Ngusabha Kasa Festival, Asak , Karangasem
The two dance terms used for this dance have different meanings in different villages. Both dances have their own particular characteristics. In the traditional village of Asak in Karangasem, however, these two names are combined for a particular dance form the Pendet Rejang. This dance with its own function, role, attributes and costumes, is performed at the time of the Ngusabha Kasa Festival around June/July each year and is centred on the Great Hall in the village of Asak.
The Pendet Rejang dancers wear special costumes. Their head dress has a kind of crown with expensive jewels, and is decorated with gold flowers. No fresh flowers are used, but pure gold flowers called sasak flowers, with some golden cempaka flowers as a border for the headdress.
The dancers occasionally on special occasions wear a special covering for their breasts, called saput kain karah – such as is worn by the Rejang dancers of Bungaya village. At other times they wear gold painted cloth. In Asak the kebyar gong gamelan accompanies the dancers, unlike in the nearby villages of Tenganan Pegringsingan and Bungaya where Selonding groups perform the music.
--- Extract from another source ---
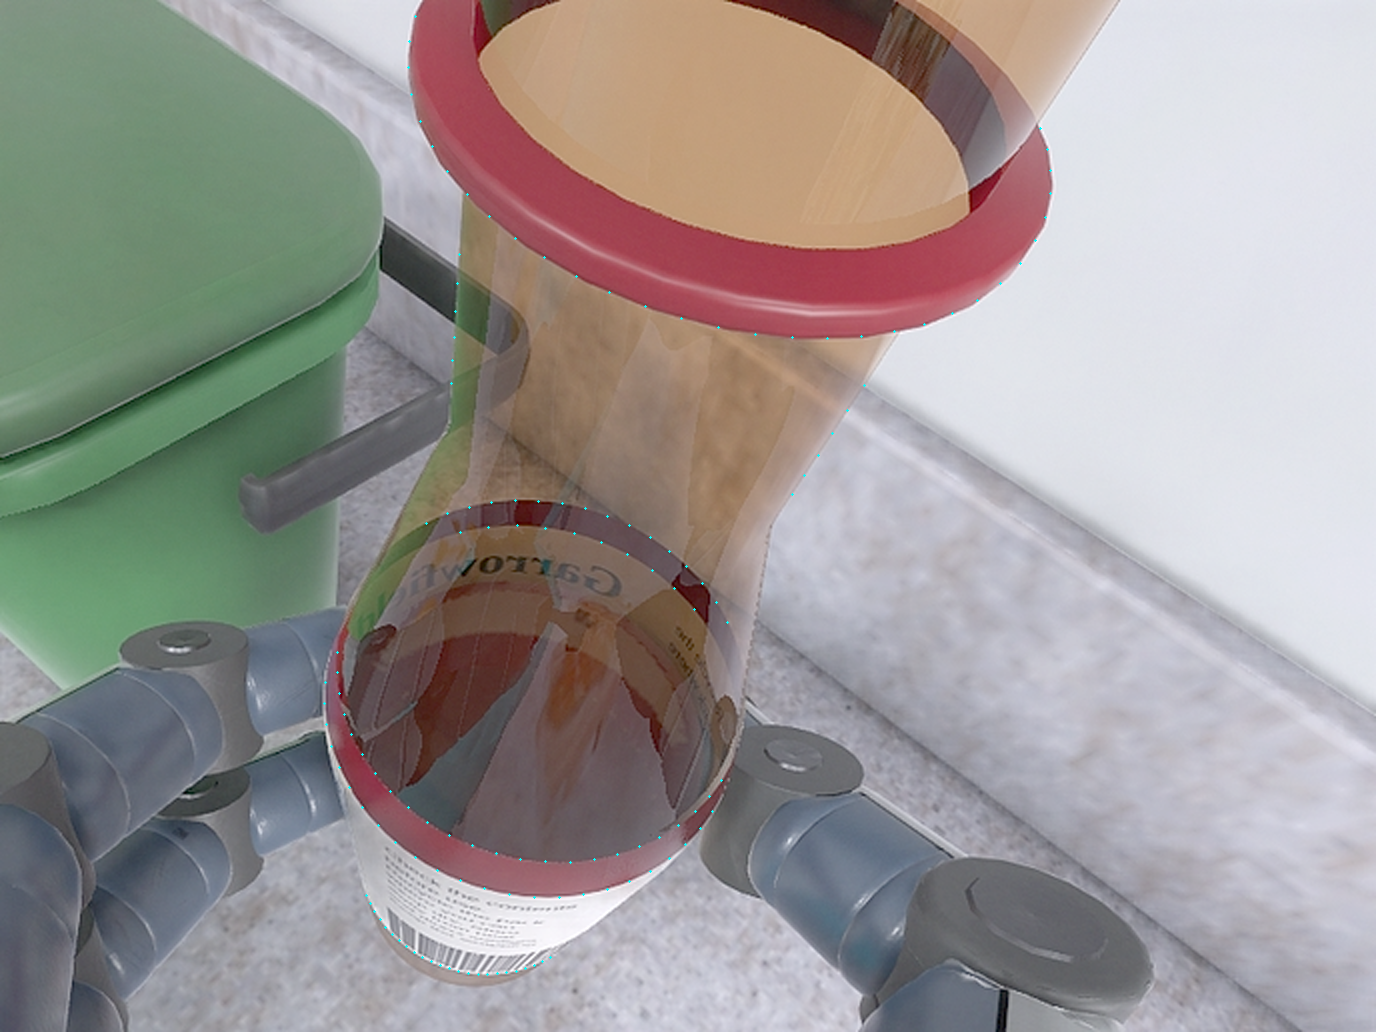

When performed in the first month called sasih kasa – the Pendet Rejang dance also has the basic function of making an offering. The movements of this dance are not as dynamic as those of the Rejang dance in general. They are slower, as though by instruction, making this particular dance very mild creating a sacred impression. This dance is performed with other dances such as the Abuang Taruna and Abuang Krama dances. The dance must begin from the South, and go towards the North. Once the dancers have danced one complete circle, finally all the special prani offerings are presented at the main hall, and accepted by 24 old women from a group called Jro Krama Saing. This group of old women organizes all the water containers, the musical instruments, and alcoholic drinks which are taken around three times in front of the temple.
The Pendet Rejang dancers continually perform their duties, until finally all the offerings are properly arranged at the Temple. Then the work of the dancers is complete and everybody awaits the commencement of the main ceremony.